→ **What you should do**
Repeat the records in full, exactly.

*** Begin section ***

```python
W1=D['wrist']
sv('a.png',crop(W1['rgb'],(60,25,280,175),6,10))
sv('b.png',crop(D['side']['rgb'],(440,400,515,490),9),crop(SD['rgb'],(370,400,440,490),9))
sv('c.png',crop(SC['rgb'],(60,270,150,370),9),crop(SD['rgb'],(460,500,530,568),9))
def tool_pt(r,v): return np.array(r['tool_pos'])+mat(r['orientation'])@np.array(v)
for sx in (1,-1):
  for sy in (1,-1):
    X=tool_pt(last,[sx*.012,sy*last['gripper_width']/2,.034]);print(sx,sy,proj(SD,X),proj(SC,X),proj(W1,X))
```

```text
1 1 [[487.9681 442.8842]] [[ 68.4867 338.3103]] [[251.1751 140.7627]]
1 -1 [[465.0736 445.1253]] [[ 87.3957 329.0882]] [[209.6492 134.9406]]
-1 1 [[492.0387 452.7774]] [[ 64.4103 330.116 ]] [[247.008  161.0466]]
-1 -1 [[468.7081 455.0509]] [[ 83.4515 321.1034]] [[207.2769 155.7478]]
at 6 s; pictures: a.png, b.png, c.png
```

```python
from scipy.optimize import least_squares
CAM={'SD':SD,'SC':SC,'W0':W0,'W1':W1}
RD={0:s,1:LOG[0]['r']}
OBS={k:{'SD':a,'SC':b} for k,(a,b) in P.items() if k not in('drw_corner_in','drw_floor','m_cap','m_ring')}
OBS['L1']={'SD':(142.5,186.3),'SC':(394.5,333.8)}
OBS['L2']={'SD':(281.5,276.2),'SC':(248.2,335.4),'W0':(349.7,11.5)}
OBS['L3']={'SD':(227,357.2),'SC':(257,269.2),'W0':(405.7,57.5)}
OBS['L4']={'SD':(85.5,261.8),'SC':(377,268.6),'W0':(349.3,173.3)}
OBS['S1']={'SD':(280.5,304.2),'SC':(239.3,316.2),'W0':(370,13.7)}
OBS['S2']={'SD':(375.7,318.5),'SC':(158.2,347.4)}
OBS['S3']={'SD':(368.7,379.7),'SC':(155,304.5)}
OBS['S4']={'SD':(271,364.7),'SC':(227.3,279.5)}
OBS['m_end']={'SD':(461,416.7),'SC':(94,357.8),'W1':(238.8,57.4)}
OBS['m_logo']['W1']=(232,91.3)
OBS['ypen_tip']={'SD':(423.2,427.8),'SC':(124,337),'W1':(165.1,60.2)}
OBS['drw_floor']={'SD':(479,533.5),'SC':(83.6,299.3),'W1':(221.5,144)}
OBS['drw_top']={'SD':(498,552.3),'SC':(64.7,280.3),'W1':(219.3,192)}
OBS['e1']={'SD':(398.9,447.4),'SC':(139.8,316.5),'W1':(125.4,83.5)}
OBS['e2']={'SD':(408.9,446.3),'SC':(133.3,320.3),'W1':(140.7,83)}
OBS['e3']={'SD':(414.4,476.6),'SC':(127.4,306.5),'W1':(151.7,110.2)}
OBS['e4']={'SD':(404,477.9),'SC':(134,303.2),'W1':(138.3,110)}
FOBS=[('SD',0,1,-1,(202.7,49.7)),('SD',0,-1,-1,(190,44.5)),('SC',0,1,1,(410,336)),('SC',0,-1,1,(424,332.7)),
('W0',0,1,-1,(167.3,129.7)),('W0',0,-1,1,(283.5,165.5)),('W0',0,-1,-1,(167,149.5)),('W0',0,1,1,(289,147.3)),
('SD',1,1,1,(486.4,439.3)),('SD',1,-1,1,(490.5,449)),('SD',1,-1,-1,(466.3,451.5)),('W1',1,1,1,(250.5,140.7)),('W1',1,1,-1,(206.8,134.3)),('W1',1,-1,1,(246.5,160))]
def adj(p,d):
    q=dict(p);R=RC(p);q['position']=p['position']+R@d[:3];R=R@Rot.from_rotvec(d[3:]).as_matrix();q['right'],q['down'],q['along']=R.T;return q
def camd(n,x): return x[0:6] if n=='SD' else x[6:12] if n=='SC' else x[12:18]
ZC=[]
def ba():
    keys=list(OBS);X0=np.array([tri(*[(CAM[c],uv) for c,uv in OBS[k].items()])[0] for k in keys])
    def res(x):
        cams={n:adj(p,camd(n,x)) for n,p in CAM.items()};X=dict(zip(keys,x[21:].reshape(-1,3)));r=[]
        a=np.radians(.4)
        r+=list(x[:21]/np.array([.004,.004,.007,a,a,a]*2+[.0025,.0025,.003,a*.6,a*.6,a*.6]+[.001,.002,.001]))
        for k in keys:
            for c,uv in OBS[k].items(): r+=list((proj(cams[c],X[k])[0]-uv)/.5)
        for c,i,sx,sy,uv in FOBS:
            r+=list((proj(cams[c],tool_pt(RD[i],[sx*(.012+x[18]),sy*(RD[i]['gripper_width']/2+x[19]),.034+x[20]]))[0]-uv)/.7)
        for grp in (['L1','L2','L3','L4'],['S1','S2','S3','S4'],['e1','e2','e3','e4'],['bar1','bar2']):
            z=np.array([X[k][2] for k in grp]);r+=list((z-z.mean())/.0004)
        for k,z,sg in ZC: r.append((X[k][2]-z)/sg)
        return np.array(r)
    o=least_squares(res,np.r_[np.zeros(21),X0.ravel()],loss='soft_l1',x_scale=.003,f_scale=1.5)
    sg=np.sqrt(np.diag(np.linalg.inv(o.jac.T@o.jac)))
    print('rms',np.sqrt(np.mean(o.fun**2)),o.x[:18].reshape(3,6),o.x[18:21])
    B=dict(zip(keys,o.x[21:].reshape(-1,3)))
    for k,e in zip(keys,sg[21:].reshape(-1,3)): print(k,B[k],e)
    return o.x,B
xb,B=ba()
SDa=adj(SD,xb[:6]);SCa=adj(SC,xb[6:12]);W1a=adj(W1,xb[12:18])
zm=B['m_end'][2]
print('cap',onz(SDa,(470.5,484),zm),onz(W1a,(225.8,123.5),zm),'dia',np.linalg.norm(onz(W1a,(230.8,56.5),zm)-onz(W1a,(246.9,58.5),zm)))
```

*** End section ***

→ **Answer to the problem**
```python
W1=D['wrist']
sv('a.png',crop(W1['rgb'],(60,25,280,175),6,10))
sv('b.png',crop(D['side']['rgb'],(440,400,515,490),9),crop(SD['rgb'],(370,400,440,490),9))
sv('c.png',crop(SC['rgb'],(60,270,150,370),9),crop(SD['rgb'],(460,500,530,568),9))
def tool_pt(r,v): return np.array(r['tool_pos'])+mat(r['orientation'])@np.array(v)
for sx in (1,-1):
  for sy in (1,-1):
    X=tool_pt(last,[sx*.012,sy*last['gripper_width']/2,.034]);print(sx,sy,proj(SD,X),proj(SC,X),proj(W1,X))
```

```text
1 1 [[487.9681 442.8842]] [[ 68.4867 338.3103]] [[251.1751 140.7627]]
1 -1 [[465.0736 445.1253]] [[ 87.3957 329.0882]] [[209.6492 134.9406]]
-1 1 [[492.0387 452.7774]] [[ 64.4103 330.116 ]] [[247.008  161.0466]]
-1 -1 [[468.7081 455.0509]] [[ 83.4515 321.1034]] [[207.2769 155.7478]]
at 6 s; pictures: a.png, b.png, c.png
```

```python
from scipy.optimize import least_squares
CAM={'SD':SD,'SC':SC,'W0':W0,'W1':W1}
RD={0:s,1:LOG[0]['r']}
OBS={k:{'SD':a,'SC':b} for k,(a,b) in P.items() if k not in('drw_corner_in','drw_floor','m_cap','m_ring')}
OBS['L1']={'SD':(142.5,186.3),'SC':(394.5,333.8)}
OBS['L2']={'SD':(281.5,276.2),'SC':(248.2,335.4),'W0':(349.7,11.5)}
OBS['L3']={'SD':(227,357.2),'SC':(257,269.2),'W0':(405.7,57.5)}
OBS['L4']={'SD':(85.5,261.8),'SC':(377,268.6),'W0':(349.3,173.3)}
OBS['S1']={'SD':(280.5,304.2),'SC':(239.3,316.2),'W0':(370,13.7)}
OBS['S2']={'SD':(375.7,318.5),'SC':(158.2,347.4)}
OBS['S3']={'SD':(368.7,379.7),'SC':(155,304.5)}
OBS['S4']={'SD':(271,364.7),'SC':(227.3,279.5)}
OBS['m_end']={'SD':(461,416.7),'SC':(94,357.8),'W1':(238.8,57.4)}
OBS['m_logo']['W1']=(232,91.3)
OBS['ypen_tip']={'SD':(423.2,427.8),'SC':(124,337),'W1':(165.1,60.2)}
OBS['drw_floor']={'SD':(479,533.5),'SC':(83.6,299.3),'W1':(221.5,144)}
OBS['drw_top']={'SD':(498,552.3),'SC':(64.7,280.3),'W1':(219.3,192)}
OBS['e1']={'SD':(398.9,447.4),'SC':(139.8,316.5),'W1':(125.4,83.5)}
OBS['e2']={'SD':(408.9,446.3),'SC':(133.3,320.3),'W1':(140.7,83)}
OBS['e3']={'SD':(414.4,476.6),'SC':(127.4,306.5),'W1':(151.7,110.2)}
OBS['e4']={'SD':(404,477.9),'SC':(134,303.2),'W1':(138.3,110)}
FOBS=[('SD',0,1,-1,(202.7,49.7)),('SD',0,-1,-1,(190,44.5)),('SC',0,1,1,(410,336)),('SC',0,-1,1,(424,332.7)),
('W0',0,1,-1,(167.3,129.7)),('W0',0,-1,1,(283.5,165.5)),('W0',0,-1,-1,(167,149.5)),('W0',0,1,1,(289,147.3)),
('SD',1,1,1,(486.4,439.3)),('SD',1,-1,1,(490.5,449)),('SD',1,-1,-1,(466.3,451.5)),('W1',1,1,1,(250.5,140.7)),('W1',1,1,-1,(206.8,134.3)),('W1',1,-1,1,(246.5,160))]
def adj(p,d):
    q=dict(p);R=RC(p);q['position']=p['position']+R@d[:3];R=R@Rot.from_rotvec(d[3:]).as_matrix();q['right'],q['down'],q['along']=R.T;return q
def camd(n,x): return x[0:6] if n=='SD' else x[6:12] if n=='SC' else x[12:18]
ZC=[]
def ba():
    keys=list(OBS);X0=np.array([tri(*[(CAM[c],uv) for c,uv in OBS[k].items()])[0] for k in keys])
    def res(x):
        cams={n:adj(p,camd(n,x)) for n,p in CAM.items()};X=dict(zip(keys,x[21:].reshape(-1,3)));r=[]
        a=np.radians(.4)
        r+=list(x[:21]/np.array([.004,.004,.007,a,a,a]*2+[.0025,.0025,.003,a*.6,a*.6,a*.6]+[.001,.002,.001]))
        for k in keys:
            for c,uv in OBS[k].items(): r+=list((proj(cams[c],X[k])[0]-uv)/.5)
        for c,i,sx,sy,uv in FOBS:
            r+=list((proj(cams[c],tool_pt(RD[i],[sx*(.012+x[18]),sy*(RD[i]['gripper_width']/2+x[19]),.034+x[20]]))[0]-uv)/.7)
        for grp in (['L1','L2','L3','L4'],['S1','S2','S3','S4'],['e1','e2','e3','e4'],['bar1','bar2']):
            z=np.array([X[k][2] for k in grp]);r+=list((z-z.mean())/.0004)
        for k,z,sg in ZC: r.append((X[k][2]-z)/sg)
        return np.array(r)
    o=least_squares(res,np.r_[np.zeros(21),X0.ravel()],loss='soft_l1',x_scale=.003,f_scale=1.5)
    sg=np.sqrt(np.diag(np.linalg.inv(o.jac.T@o.jac)))
    print('rms',np.sqrt(np.mean(o.fun**2)),o.x[:18].reshape(3,6),o.x[18:21])
    B=dict(zip(keys,o.x[21:].reshape(-1,3)))
    for k,e in zip(keys,sg[21:].reshape(-1,3)): print(k,B[k],e)
    return o.x,B
xb,B=ba()
SDa=adj(SD,xb[:6]);SCa=adj(SC,xb[6:12]);W1a=adj(W1,xb[12:18])
zm=B['m_end'][2]
print('cap',onz(SDa,(470.5,484),zm),onz(W1a,(225.8,123.5),zm),'dia',np.linalg.norm(onz(W1a,(230.8,56.5),zm)-onz(W1a,(246.9,58.5),zm)))
```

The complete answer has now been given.